The good news: The complaints about references made to GOP vote-suppressor Thor Hearne's now-defunct front group, American Center for Voting Rights (ACVR), have resulted in the New York Times dropping the reference to ACVR from yesterday's front-page article, to which we referred yesterday, with no small amount of disgust.

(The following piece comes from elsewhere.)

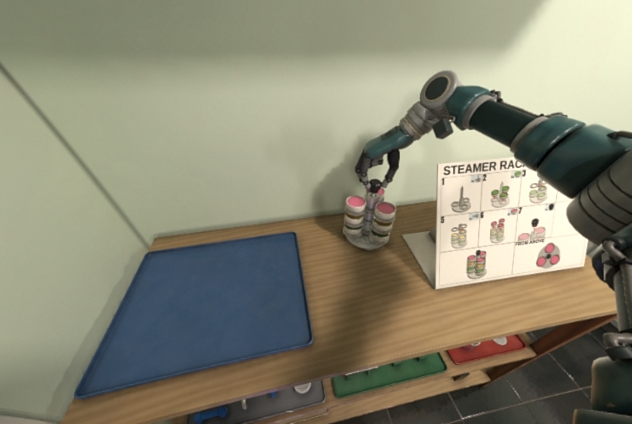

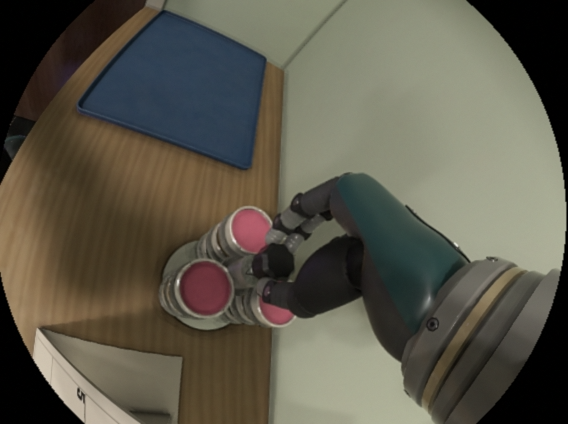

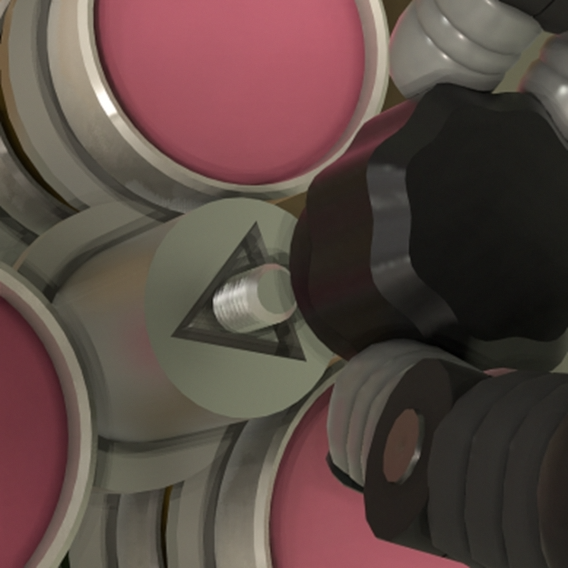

The bad news: The Times didn't bother to note their error (at least not in this online version of the story) as one would expect, as per transparent, journalistic ethics. More disturbingly, nor did they bother to note Hearne's continuing paid-partisan position as the GOP's top "voter fraud" scammer-in-chief, pushing for disenfranchising Photo ID laws around the country, his role in writing the very laws he's quoted discussing, his discredited and debunked ACVR group or their participation revealed at the heart of the U.S. Attorney Purge which pushed out Republican attorneys for not pursuing non-existent cases of "voter fraud" with enough fervor, or even his post as the national general counsel for Bush/Cheney '04 Inc. who mislead Congressional members during hearings on these matters in 2005.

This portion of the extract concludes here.